Mysql – Fix Duplicate Entry Error in Statement Based Replication

multi-mastermysql-8.0replication

New to the replication. I am configuring multi-master replication. I did the following steps:

  1. made one slave.
  2. configured two masters to it.

Now i am performing following scenario:

  1. disconnect both masters from this slave. (TEST_TABLE having the last row with P_ID 30)

  2. After discoonecting, add an entry (into TEST_TABLE) on both MASTERS. (primary key entry with auto_incremeent went to 31)

  3. reconnect slave to master-1 (It replicate the data with P_ID 31 on it)

  4. reconnect slave to master-2 (Here comes the Duplicate Entry ERROR)

I am unable to figure out what the purpose of replication is if i have to face this issue? or am i missing something too basic?

I have done this with both Row Based Replication as well as Statement Based Replication but same error. So what's the point of SBR? Only to log statement rather than row data? Or if it's replicating the statement, why issuing the same P_ID and not just running the command generally and auto_incrementing the id to 32.

Reference query can be: **INSERT INTO TEST_TABLE ('firstname','lastname') VALUES('f_name_entry','l_name_entry')**

If really i am getting all this wrong and this is the exact behavior replication do, then whats the solution to it?

Banging my head for whole week on this. Kindly ask if anything is missing and Sorry if i am unable to explain something. Thanks in advance to bear me.

Best Answer

Replication behaved exactly how it is supposed to be- you wrote the same row (as in, it had the same id on both masters, even if data was different), but a multi-master setup is not a tight cluster- it just redos what on the replicas the same things that happened on the master, up to the ids. It does not handle conflict resolution automatically.

I understand that you expected, with Statement Based Replication, to replicate the actual SQL (vs ROW, which replicates the previous old and new rows), so it gets a new, proper ID. While this is exactly what happens (what it is written to the binary log), it also stores internally the auto_increment id. This is because if later you run a DELETE or an UPDATE, or an INSERT... SELECT it would affect the wrong rows.

Generally, multi-source replication does not behave like a tight cluster- you want to use it just to consolidate data from different tables, or to share tables among several different replica sets. If you want automatic conflict resolution and being able to write to any server on a set, you want clustering technologies such as Galera or InnoDB Cluster which would make your writes either fail or work in a coordinated way when inserted the same data on several hosts.

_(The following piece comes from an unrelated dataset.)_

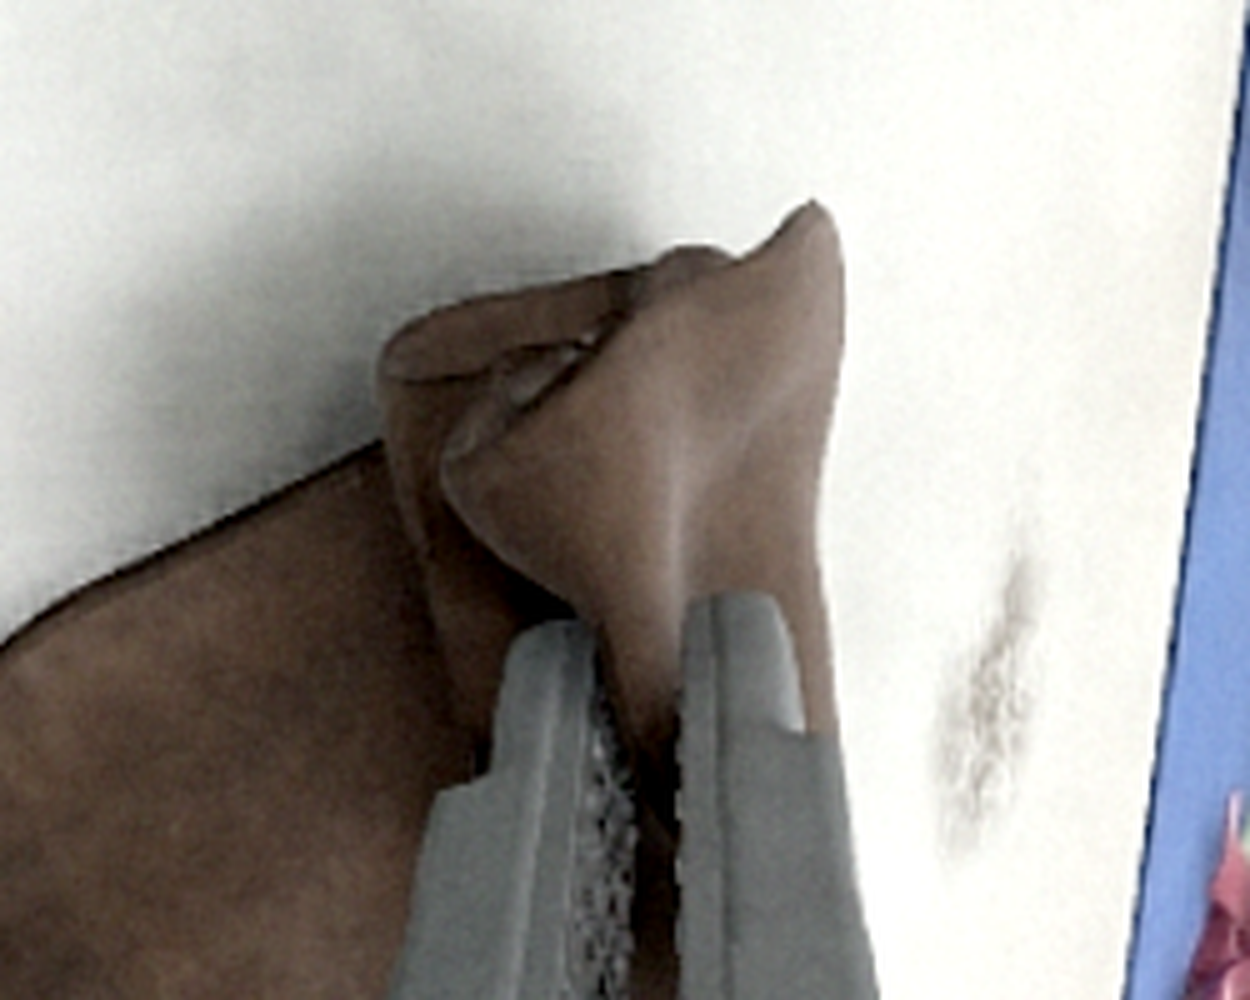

Technically, it would be possible to making work the setup you want- there is this option called auto_increment_increment (combined with auto_increment_offset) that allows to "merge" inserts from several masters by, for example, creating only odd auto_increment values on one host and even on the other so you configure:

MASTER 1:
auto_increment_increment=2
auto_increment_offset=0

MASTER 2:
auto_increment_increment=2
auto_increment_offset=1

so the autoincs don't collide. There are other multiple options, like dropping or renaming the auto_increment column on the replica or creating triggers on it, both while using STATEMENT based replication so they generate the right code.

However, these 2 options are quite fragile (e.g. auto_increment_increment only works for inserts, not for updates or deletes), and tend to make replication break due to side effects- plus when it breaks it is difficult to fix it due to this custom setup, so I don't recommend it normally. I would suggest to avoid setting up replication with different masters and replicas unless it is in a very controlled environment (separate tables or dbs) and try clustering technologies instead. The actual decision would depend on what you really want to achieve in the end, as it is not fully clear on your question- so I am just explained why it didn't work and how people make it work normally.